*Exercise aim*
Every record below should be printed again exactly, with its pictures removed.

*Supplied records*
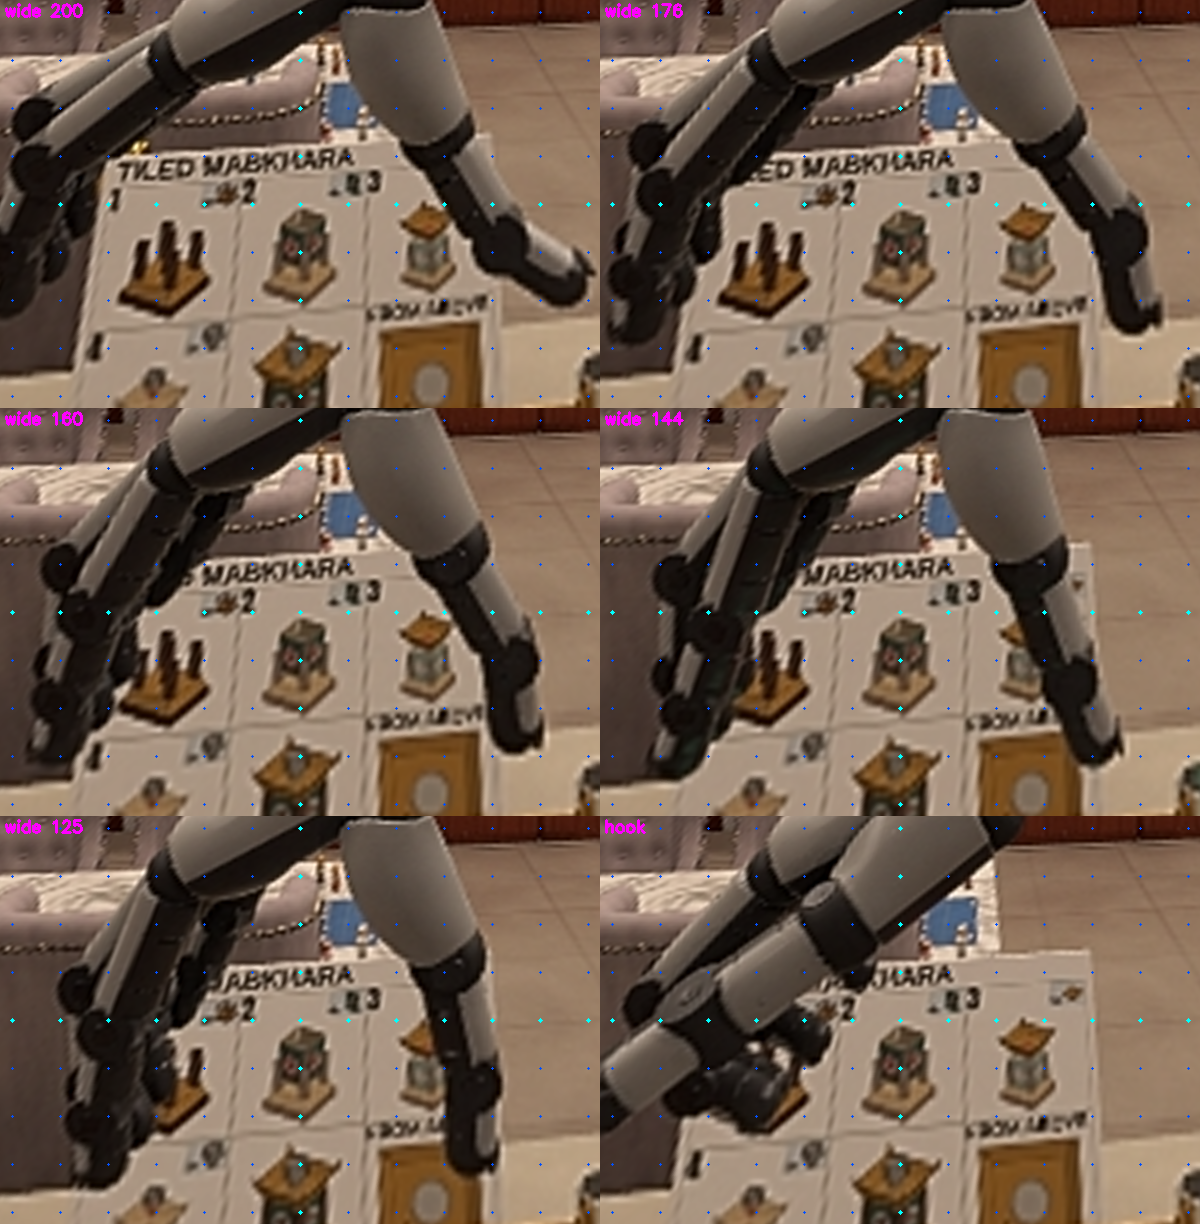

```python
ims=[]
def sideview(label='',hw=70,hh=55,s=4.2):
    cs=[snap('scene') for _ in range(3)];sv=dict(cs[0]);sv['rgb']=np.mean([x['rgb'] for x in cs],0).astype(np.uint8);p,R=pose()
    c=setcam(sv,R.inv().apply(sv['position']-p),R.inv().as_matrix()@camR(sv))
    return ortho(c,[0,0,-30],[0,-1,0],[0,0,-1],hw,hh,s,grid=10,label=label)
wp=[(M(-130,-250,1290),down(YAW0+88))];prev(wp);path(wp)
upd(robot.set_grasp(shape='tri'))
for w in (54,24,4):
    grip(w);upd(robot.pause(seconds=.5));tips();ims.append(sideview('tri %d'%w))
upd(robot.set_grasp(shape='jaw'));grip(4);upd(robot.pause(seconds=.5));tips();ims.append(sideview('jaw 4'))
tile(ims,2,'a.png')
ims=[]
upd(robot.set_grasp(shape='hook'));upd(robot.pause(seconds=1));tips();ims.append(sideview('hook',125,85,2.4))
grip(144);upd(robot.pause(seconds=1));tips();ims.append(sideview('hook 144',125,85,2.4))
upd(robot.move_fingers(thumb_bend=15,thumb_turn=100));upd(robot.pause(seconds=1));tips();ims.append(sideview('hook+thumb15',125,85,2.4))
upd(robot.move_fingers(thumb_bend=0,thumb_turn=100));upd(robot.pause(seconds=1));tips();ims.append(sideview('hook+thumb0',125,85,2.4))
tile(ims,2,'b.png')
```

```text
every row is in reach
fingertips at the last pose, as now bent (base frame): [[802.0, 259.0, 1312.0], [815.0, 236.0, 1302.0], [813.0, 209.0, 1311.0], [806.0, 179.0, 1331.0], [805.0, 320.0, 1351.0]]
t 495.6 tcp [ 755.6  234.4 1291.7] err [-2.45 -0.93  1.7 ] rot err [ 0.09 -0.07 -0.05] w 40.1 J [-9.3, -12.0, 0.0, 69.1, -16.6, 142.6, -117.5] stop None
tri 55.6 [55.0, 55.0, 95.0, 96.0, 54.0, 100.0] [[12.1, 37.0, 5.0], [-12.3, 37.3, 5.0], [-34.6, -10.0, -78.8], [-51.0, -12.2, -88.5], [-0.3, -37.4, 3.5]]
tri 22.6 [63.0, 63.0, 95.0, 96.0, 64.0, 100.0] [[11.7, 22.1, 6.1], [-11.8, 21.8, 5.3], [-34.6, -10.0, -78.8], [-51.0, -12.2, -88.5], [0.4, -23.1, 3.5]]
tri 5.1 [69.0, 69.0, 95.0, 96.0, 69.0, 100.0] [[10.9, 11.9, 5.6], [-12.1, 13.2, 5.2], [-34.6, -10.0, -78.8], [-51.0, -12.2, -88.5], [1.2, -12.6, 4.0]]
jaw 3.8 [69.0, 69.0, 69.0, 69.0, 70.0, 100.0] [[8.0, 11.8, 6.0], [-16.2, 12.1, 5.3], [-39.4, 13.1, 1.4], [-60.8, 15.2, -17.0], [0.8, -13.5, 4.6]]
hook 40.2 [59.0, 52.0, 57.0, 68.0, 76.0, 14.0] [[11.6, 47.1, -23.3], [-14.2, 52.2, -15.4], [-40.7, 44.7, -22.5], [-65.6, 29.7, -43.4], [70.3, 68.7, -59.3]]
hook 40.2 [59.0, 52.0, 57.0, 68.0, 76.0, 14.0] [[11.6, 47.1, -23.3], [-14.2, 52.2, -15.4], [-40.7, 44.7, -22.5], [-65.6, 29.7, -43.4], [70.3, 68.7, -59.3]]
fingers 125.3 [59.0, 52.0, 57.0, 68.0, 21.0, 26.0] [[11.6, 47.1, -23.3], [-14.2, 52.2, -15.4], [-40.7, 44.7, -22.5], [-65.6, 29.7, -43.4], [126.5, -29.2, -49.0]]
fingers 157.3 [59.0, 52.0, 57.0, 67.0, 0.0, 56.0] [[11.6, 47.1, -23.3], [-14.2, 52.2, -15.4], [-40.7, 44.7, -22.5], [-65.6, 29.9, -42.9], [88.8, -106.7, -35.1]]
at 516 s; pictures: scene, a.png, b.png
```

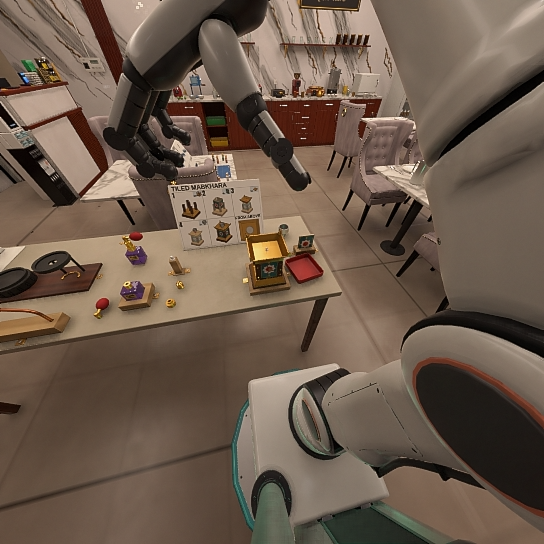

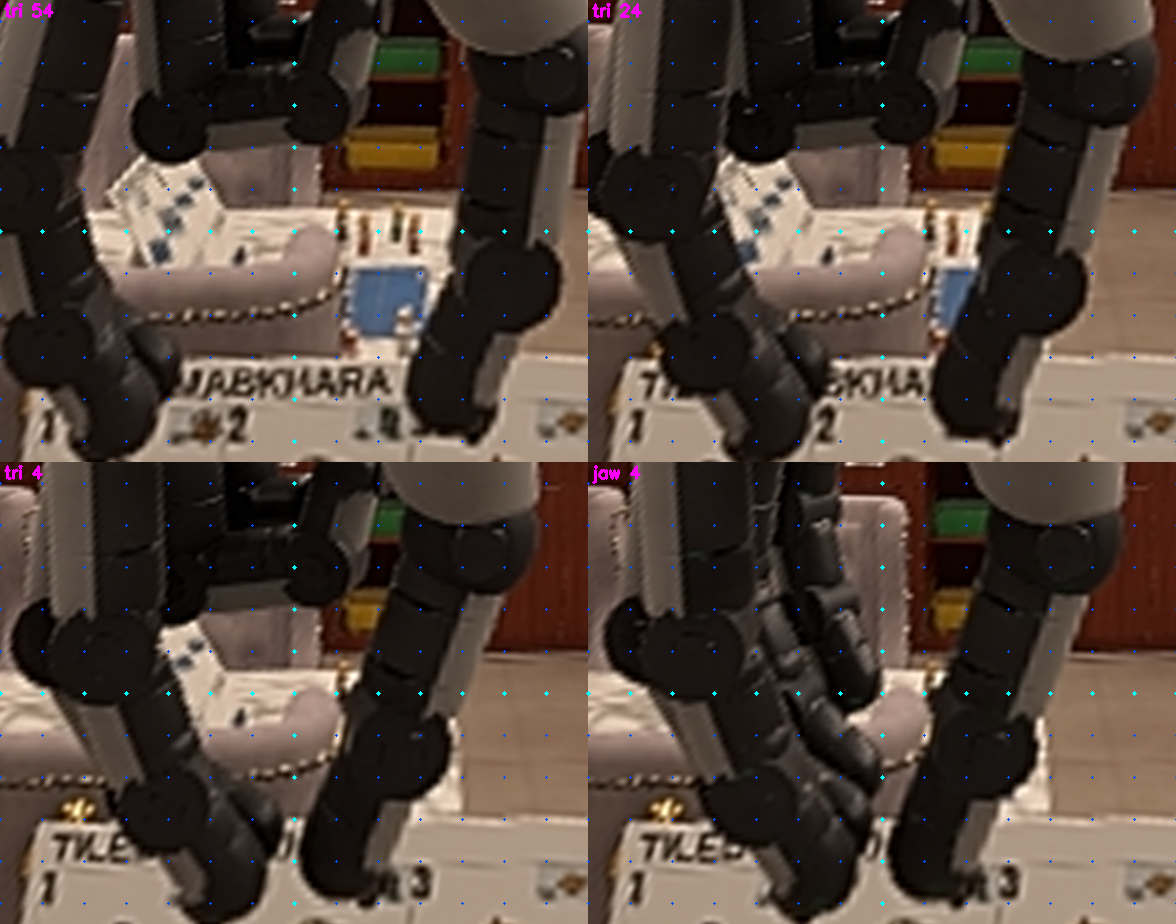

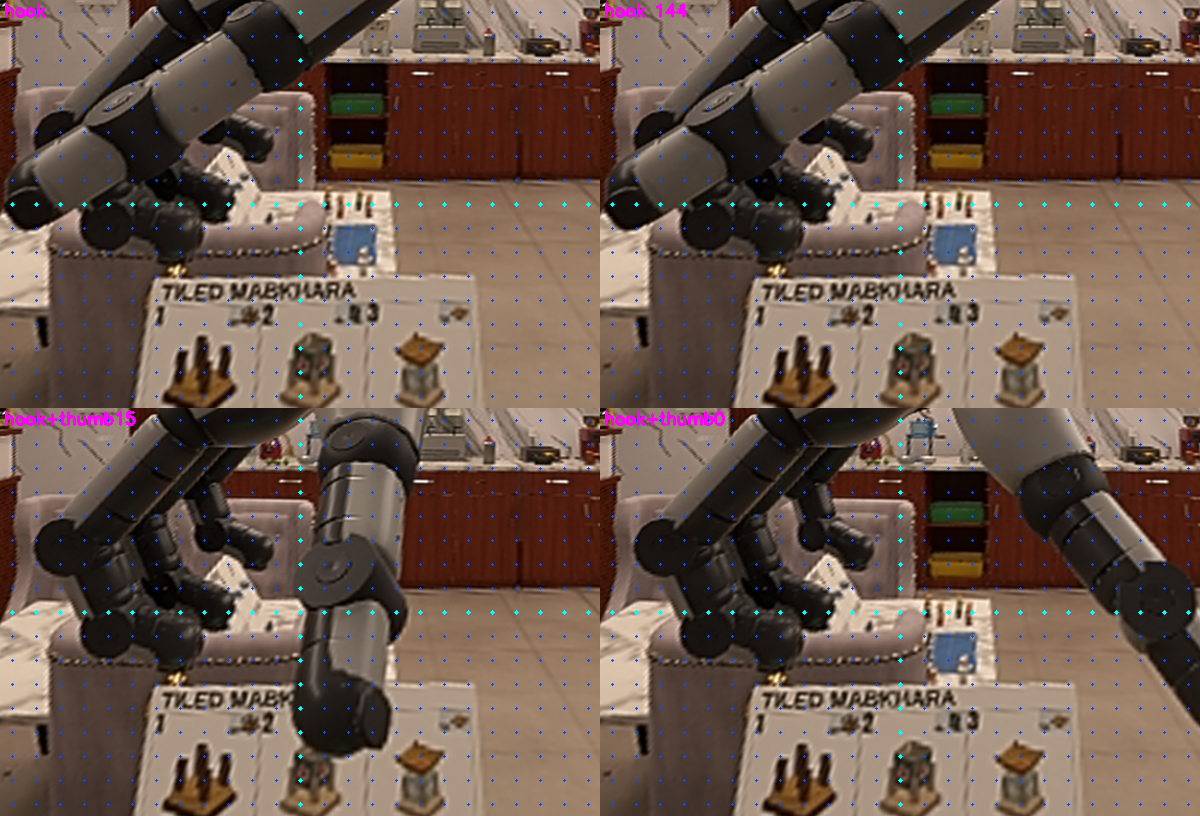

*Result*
```python
ims=[]
def sideview(label='',hw=70,hh=55,s=4.2):
    cs=[snap('scene') for _ in range(3)];sv=dict(cs[0]);sv['rgb']=np.mean([x['rgb'] for x in cs],0).astype(np.uint8);p,R=pose()
    c=setcam(sv,R.inv().apply(sv['position']-p),R.inv().as_matrix()@camR(sv))
    return ortho(c,[0,0,-30],[0,-1,0],[0,0,-1],hw,hh,s,grid=10,label=label)
wp=[(M(-130,-250,1290),down(YAW0+88))];prev(wp);path(wp)
upd(robot.set_grasp(shape='tri'))
for w in (54,24,4):
    grip(w);upd(robot.pause(seconds=.5));tips();ims.append(sideview('tri %d'%w))
upd(robot.set_grasp(shape='jaw'));grip(4);upd(robot.pause(seconds=.5));tips();ims.append(sideview('jaw 4'))
tile(ims,2,'a.png')
ims=[]
upd(robot.set_grasp(shape='hook'));upd(robot.pause(seconds=1));tips();ims.append(sideview('hook',125,85,2.4))
grip(144);upd(robot.pause(seconds=1));tips();ims.append(sideview('hook 144',125,85,2.4))
upd(robot.move_fingers(thumb_bend=15,thumb_turn=100));upd(robot.pause(seconds=1));tips();ims.append(sideview('hook+thumb15',125,85,2.4))
upd(robot.move_fingers(thumb_bend=0,thumb_turn=100));upd(robot.pause(seconds=1));tips();ims.append(sideview('hook+thumb0',125,85,2.4))
tile(ims,2,'b.png')
```

```text
every row is in reach
fingertips at the last pose, as now bent (base frame): [[802.0, 259.0, 1312.0], [815.0, 236.0, 1302.0], [813.0, 209.0, 1311.0], [806.0, 179.0, 1331.0], [805.0, 320.0, 1351.0]]
t 495.6 tcp [ 755.6  234.4 1291.7] err [-2.45 -0.93  1.7 ] rot err [ 0.09 -0.07 -0.05] w 40.1 J [-9.3, -12.0, 0.0, 69.1, -16.6, 142.6, -117.5] stop None
tri 55.6 [55.0, 55.0, 95.0, 96.0, 54.0, 100.0] [[12.1, 37.0, 5.0], [-12.3, 37.3, 5.0], [-34.6, -10.0, -78.8], [-51.0, -12.2, -88.5], [-0.3, -37.4, 3.5]]
tri 22.6 [63.0, 63.0, 95.0, 96.0, 64.0, 100.0] [[11.7, 22.1, 6.1], [-11.8, 21.8, 5.3], [-34.6, -10.0, -78.8], [-51.0, -12.2, -88.5], [0.4, -23.1, 3.5]]
tri 5.1 [69.0, 69.0, 95.0, 96.0, 69.0, 100.0] [[10.9, 11.9, 5.6], [-12.1, 13.2, 5.2], [-34.6, -10.0, -78.8], [-51.0, -12.2, -88.5], [1.2, -12.6, 4.0]]
jaw 3.8 [69.0, 69.0, 69.0, 69.0, 70.0, 100.0] [[8.0, 11.8, 6.0], [-16.2, 12.1, 5.3], [-39.4, 13.1, 1.4], [-60.8, 15.2, -17.0], [0.8, -13.5, 4.6]]
hook 40.2 [59.0, 52.0, 57.0, 68.0, 76.0, 14.0] [[11.6, 47.1, -23.3], [-14.2, 52.2, -15.4], [-40.7, 44.7, -22.5], [-65.6, 29.7, -43.4], [70.3, 68.7, -59.3]]
hook 40.2 [59.0, 52.0, 57.0, 68.0, 76.0, 14.0] [[11.6, 47.1, -23.3], [-14.2, 52.2, -15.4], [-40.7, 44.7, -22.5], [-65.6, 29.7, -43.4], [70.3, 68.7, -59.3]]
fingers 125.3 [59.0, 52.0, 57.0, 68.0, 21.0, 26.0] [[11.6, 47.1, -23.3], [-14.2, 52.2, -15.4], [-40.7, 44.7, -22.5], [-65.6, 29.7, -43.4], [126.5, -29.2, -49.0]]
fingers 157.3 [59.0, 52.0, 57.0, 67.0, 0.0, 56.0] [[11.6, 47.1, -23.3], [-14.2, 52.2, -15.4], [-40.7, 44.7, -22.5], [-65.6, 29.9, -42.9], [88.8, -106.7, -35.1]]
at 516 s; pictures: scene, a.png, b.png
```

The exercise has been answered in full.